10月の告白から2ヶ月が経ち、気づけばもう冬だった。

 受験勉強が本格化している。高3の俺は毎日、塾と学校の往復の日々。勉強に集中するために、凛とはあまり会えずにいる。
 そして、連絡は、チャットアプリでの挨拶程度になっていた。

 凛『おはようございます』
 俺『おはよう』
 凛『頑張ってください』
 俺『ありがとう。凛も練習頑張れ』
 凛『はい!今日も大好きです』

 短いやり取りだけど、それだけで、俺は嬉しかった。
 毎日、凛と繋がってるんだ。そう感じられたから。

 ——12月には、あらかじめ、凛と相談していたデートの計画がある。

 「クリスマスイブだけは、会おう」

 その約束が、俺の心の支えだった。勉強の合間に、クリスマスのプランを考えては、チャットで送る。凛も、考えてるプランをチャットで送ってくれる。その計画があることが、幸せで、俺たちの唯一の楽しみになっていた。

 ◇

 12月24日。クリスマスイブ。

 駅前に着いたのは、11時50分。約束の時間より早めだ。

 この日が、本当に楽しみで仕方がなかった。受験勉強で全然遊べなくて、今日が付き合ってから、初めてのデートになった。

 ここは人通りが多い。祝日だからか、昼間なのに、クリスマスデートのカップルで溢れている。

 「ひな」

 聞き慣れた声に、反射的に振り返る。

 凛の爽やかな笑顔が眩しい……。
 ネイビーのロングチェスターコートにデニム。グレーのマフラーが冬の風に揺れている。いつもの制服やジャージ姿とは違う。大人っぽくてカッコよくて……。背が高いから、モデルみたいだし。

 「凛」

 本当に久しぶりだ。凛は少し息を切らしていた。

 「走ってきたのか?」

 「うん、早く会いたくて」

 ニコニコした凛は、俺の全身を見ている。
 なんか恥ずかしい……凛と比べると、年上なのに子供っぽいから。

 「ひなの私服可愛い」

 「え?」

 俺は今日、ベージュのダッフルコートにデニムを合わせた。シンプルだけど、デート用に少し気を遣ったつもり。
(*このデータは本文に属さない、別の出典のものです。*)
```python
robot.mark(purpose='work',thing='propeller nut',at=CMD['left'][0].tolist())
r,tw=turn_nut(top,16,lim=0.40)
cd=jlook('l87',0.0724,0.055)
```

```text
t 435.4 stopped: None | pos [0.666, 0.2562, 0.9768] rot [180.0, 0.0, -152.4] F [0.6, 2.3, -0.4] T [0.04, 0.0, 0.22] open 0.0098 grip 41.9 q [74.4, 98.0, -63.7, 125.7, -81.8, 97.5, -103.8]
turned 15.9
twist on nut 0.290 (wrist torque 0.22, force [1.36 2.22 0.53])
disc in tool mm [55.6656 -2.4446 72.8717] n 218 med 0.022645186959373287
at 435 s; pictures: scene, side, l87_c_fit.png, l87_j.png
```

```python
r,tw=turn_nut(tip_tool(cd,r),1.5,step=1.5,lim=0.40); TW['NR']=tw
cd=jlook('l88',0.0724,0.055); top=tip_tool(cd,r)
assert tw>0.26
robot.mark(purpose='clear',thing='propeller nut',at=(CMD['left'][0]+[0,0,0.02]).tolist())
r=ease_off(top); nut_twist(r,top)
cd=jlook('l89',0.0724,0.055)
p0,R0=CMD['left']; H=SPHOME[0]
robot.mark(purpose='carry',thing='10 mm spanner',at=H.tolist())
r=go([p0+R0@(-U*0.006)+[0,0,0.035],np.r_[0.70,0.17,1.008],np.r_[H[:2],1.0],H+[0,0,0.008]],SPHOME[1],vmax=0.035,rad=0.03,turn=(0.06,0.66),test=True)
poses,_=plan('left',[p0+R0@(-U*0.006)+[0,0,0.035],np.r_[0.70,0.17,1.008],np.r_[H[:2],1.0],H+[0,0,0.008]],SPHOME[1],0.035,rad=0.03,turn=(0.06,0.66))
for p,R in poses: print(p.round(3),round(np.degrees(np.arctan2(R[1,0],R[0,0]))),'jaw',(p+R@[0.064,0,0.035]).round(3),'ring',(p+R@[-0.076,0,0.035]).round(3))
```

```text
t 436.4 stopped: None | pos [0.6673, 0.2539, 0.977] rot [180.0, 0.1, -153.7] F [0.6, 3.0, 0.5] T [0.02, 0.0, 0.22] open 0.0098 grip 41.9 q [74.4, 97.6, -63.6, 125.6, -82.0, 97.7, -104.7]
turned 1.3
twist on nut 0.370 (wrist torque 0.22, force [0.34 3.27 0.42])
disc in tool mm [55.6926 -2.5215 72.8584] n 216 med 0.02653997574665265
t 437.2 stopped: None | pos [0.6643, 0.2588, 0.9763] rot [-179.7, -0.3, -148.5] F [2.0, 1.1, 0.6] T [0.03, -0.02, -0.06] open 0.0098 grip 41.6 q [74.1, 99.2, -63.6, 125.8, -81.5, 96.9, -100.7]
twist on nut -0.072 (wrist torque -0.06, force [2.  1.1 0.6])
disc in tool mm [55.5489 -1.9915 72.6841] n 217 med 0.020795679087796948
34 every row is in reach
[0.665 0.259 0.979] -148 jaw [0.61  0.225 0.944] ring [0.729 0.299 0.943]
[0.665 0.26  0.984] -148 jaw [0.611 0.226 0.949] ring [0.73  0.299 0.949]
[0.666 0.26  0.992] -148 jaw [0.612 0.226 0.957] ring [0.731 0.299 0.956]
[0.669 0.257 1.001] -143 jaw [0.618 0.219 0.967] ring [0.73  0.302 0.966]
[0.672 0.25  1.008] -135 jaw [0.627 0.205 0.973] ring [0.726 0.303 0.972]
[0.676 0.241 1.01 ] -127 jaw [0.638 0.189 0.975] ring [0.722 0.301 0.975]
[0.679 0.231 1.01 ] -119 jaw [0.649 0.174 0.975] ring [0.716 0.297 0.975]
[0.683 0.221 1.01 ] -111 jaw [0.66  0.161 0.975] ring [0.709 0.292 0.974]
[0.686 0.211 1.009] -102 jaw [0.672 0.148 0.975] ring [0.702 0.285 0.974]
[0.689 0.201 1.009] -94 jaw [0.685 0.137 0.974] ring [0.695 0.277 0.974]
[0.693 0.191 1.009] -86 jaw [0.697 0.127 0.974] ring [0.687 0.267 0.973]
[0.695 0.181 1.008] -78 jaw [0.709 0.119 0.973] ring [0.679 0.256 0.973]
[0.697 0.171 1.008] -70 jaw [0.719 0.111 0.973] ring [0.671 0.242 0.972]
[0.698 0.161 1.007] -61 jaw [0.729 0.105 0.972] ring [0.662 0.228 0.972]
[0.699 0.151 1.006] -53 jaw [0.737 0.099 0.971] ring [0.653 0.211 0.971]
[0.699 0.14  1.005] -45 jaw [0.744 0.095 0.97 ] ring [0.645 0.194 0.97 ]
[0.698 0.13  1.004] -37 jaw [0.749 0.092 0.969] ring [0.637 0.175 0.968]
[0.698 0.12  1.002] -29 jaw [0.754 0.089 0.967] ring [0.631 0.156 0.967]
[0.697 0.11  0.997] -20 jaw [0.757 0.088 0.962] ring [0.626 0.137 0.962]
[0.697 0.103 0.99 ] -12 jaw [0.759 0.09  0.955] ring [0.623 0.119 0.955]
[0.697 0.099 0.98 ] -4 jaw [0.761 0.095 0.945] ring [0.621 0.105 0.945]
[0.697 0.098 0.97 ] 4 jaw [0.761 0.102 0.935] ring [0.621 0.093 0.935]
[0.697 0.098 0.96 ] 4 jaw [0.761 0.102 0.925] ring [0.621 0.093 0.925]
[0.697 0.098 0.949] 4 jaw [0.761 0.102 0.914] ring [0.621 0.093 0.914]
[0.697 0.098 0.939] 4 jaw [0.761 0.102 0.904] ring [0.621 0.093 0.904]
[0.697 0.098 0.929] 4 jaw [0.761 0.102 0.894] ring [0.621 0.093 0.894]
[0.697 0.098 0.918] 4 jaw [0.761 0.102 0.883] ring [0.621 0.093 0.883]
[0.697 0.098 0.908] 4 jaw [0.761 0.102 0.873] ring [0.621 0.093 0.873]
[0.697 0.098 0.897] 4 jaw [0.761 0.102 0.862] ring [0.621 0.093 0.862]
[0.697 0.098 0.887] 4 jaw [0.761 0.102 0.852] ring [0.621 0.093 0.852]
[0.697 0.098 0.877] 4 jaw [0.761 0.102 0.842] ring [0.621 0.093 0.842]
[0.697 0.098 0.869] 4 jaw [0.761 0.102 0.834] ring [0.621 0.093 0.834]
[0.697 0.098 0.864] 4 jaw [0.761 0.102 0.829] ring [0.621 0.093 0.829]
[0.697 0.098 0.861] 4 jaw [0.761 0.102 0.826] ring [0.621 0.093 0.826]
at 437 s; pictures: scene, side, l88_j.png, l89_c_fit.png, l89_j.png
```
 「すごく可愛い。初めて私服みたから、なんかドキドキする」

 それは、こっちのセリフだ。顔が火照る。

 「……可愛いって言うな」

 「でも、本当に可愛いよ? ずっと会えなかったから、今日すっごく楽しみにしてた」

 その笑顔を見て、きゅんとしてしまう。

 「そっか……なんか照れる」

 「ヘヘッ、それじゃ、行きましょうか」

 「クリスマスマーケット、行くんだよな?」

 「そうです。行き方調べたんで、案内しますね」

 俺たちは、凛が提案してくれた、隣街のクリスマスマーケットに向かった。

 駅からシャトルバスに乗り、10分程ですぐ入り口に到着。マーケットはヨーロッパのクリスマスみたいな温かい雰囲気。

 中に入ると、賑やかで沢山の人で溢れていた。
 このマーケットは、本場ドイツのクリスマスマーケットをイメージしたらしい。

 赤と緑のデコレーション。クリスマスソング。焼き栗の香り。
 ドイツ料理っぽい屋台がたくさん並ぶ。見ているだけで楽しい気分になってくる。

 「ひな、何か食べよう」

 凛がそう言って、俺の腕を掴んだ。俺たちは、屋台を物色する。

 ドイツソーセージのホットドック。ローストチキン。チュロス。
 色々食べたり飲んだりして楽しむ。

 凛が「これ美味しいよ」と食べさせてくれたり、「凛も食べろ」と勧めたりする、この何気ない会話が、すごく幸せに感じた。俺のわがままで、しばらく会えなかったから……。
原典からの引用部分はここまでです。